I can't recommend Sam Harris's Waking Up Podcast #109 with Bret Weinstein enough. Bret's grasp on this stuff, as well as the concerns over increased velocity of change and our capacity to check the social thermometer level to see if we aren't culturally burning the wheels right off, are spot on.
In my Youtube recommendations I got a speech Elon Musk gave at a US governors meeting and it sounds like regulators have always ever reacted and never proacted, and Elon was getting on them about that - telling them that they needed to, in DC, have a panel that properly tried to at least assemble the questions, figure out what they didn't know, and have them try to compile a report to at least get some general knowledge about what's coming at us and how it might (more than likely will) change things. Elon gave a great example of what deep intelligence can do wrong and he cited the Malaysian air-liner that got shot down over the Ukraine, that if an AI bot were assigned at some date in the future to maximize some particular stock and that stock going up involved war it could orchestrate acts of war to boost the stock. In some ways that's something like a milder version of the paper-clip building AI that's told to optimize the production of paper-clips and causes extinction of all life on earth because its competency is so high that it turns the planet to a pile of paper-clips.

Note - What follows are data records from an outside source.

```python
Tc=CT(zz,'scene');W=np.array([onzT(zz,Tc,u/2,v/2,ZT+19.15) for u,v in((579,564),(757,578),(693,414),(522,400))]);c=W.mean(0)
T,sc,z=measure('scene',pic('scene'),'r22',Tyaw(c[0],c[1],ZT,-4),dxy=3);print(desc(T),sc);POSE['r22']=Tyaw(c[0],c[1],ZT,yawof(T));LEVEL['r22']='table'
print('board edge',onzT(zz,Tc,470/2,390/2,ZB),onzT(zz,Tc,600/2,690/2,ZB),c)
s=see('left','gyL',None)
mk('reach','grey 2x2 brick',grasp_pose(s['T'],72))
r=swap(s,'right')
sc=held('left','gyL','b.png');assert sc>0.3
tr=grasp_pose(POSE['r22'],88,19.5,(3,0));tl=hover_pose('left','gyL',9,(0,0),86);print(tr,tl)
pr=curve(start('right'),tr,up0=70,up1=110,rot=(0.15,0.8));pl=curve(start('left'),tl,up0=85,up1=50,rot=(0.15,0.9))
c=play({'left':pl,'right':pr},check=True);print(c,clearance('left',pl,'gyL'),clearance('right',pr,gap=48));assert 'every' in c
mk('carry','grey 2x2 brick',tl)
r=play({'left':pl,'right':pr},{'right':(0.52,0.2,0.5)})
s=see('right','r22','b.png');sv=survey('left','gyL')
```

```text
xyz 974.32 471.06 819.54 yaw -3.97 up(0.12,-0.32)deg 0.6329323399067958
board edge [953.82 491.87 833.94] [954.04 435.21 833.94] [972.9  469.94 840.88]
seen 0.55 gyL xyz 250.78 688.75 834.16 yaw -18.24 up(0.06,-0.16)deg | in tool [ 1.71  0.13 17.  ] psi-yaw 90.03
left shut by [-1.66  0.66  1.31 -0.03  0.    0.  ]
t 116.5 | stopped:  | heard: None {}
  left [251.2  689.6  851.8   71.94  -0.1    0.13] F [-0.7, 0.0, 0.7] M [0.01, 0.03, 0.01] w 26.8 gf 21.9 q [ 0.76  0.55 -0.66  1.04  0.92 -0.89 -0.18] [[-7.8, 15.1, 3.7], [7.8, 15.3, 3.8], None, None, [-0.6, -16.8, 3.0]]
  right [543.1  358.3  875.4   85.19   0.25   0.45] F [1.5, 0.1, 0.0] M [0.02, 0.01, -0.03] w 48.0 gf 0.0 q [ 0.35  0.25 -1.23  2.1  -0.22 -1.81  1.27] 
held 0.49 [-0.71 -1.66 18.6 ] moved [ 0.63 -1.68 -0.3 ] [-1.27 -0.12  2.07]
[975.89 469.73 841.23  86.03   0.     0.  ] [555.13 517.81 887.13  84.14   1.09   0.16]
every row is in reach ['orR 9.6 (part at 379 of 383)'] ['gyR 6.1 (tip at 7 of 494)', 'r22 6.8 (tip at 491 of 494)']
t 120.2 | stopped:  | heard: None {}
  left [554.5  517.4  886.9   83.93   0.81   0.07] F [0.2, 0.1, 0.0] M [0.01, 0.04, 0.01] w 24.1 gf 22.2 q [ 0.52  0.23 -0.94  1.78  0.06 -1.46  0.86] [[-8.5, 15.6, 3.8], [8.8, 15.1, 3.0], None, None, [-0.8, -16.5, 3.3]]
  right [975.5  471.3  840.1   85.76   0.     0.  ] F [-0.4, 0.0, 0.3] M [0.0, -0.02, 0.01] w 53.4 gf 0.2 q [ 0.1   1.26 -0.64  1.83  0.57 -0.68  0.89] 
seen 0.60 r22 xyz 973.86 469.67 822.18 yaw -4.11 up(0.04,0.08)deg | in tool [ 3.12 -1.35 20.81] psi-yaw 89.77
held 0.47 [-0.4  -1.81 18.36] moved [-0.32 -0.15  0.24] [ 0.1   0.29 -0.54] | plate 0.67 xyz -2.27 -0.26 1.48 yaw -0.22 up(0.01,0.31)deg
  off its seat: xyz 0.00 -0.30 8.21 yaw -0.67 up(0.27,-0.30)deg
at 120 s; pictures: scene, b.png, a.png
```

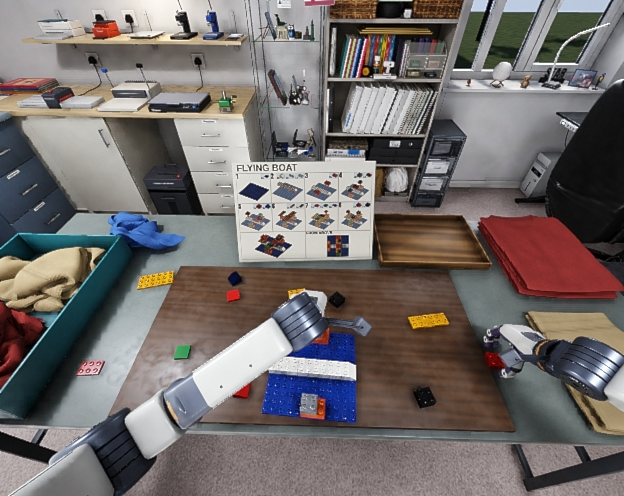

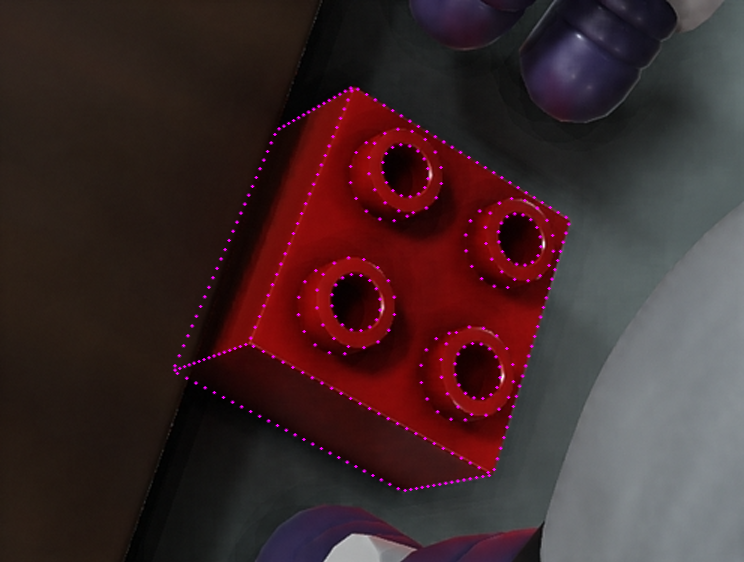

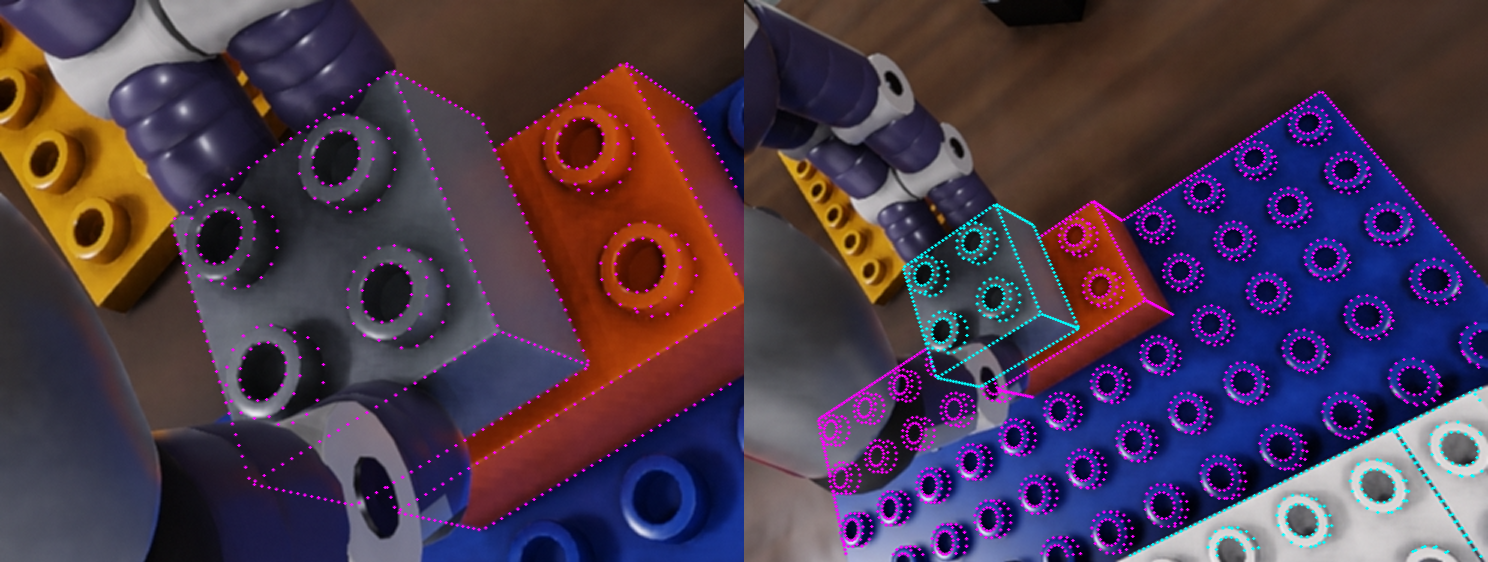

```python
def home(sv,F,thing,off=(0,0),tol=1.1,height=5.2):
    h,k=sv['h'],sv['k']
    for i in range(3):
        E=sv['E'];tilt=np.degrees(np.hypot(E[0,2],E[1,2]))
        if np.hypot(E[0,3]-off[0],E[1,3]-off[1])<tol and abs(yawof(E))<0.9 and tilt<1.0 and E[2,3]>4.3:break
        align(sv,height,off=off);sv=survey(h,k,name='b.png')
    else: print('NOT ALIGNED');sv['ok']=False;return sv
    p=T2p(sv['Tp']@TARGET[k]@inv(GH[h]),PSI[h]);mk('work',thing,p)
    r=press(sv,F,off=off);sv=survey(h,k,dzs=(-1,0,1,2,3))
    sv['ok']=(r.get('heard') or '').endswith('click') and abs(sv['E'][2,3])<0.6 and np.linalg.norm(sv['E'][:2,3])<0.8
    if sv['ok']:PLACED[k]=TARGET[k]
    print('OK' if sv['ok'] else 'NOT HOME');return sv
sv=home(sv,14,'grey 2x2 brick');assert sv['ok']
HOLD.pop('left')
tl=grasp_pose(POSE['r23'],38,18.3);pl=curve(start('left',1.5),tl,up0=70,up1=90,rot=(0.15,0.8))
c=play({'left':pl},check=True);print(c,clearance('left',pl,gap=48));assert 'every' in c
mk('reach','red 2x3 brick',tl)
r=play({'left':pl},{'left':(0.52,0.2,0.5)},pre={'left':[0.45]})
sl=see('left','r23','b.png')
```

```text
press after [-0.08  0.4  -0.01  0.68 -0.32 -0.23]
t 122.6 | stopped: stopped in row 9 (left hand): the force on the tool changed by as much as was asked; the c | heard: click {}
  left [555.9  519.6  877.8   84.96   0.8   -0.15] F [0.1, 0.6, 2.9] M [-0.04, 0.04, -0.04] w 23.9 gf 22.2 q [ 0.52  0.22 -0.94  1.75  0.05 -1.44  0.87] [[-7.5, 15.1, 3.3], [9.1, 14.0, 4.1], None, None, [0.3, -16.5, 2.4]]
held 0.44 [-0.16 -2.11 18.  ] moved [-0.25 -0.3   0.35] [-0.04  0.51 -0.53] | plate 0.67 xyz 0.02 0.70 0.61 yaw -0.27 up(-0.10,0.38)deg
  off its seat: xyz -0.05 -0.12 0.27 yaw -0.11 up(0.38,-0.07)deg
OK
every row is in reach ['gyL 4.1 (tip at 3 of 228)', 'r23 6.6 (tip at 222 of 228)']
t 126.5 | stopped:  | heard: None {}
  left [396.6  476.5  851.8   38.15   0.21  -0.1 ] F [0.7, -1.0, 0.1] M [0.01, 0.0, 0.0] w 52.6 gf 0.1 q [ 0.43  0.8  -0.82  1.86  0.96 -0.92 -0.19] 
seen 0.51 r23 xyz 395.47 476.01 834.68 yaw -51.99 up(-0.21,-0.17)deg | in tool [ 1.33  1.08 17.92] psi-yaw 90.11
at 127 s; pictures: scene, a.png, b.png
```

This is where I really think we may want to, when AI first gets big, build a certain high-powered AI to make sure that activities across the internet that are being carried out by AI are occurring within certain parameters that are healthy to the peace and stability of the world.
From there, as far as human to human interaction and society making - I really have a feeling that we'll see AI supersede us. Hopefully that won't mean genocide but I would suspect that we will be looking at something like a benevolent dictatorship.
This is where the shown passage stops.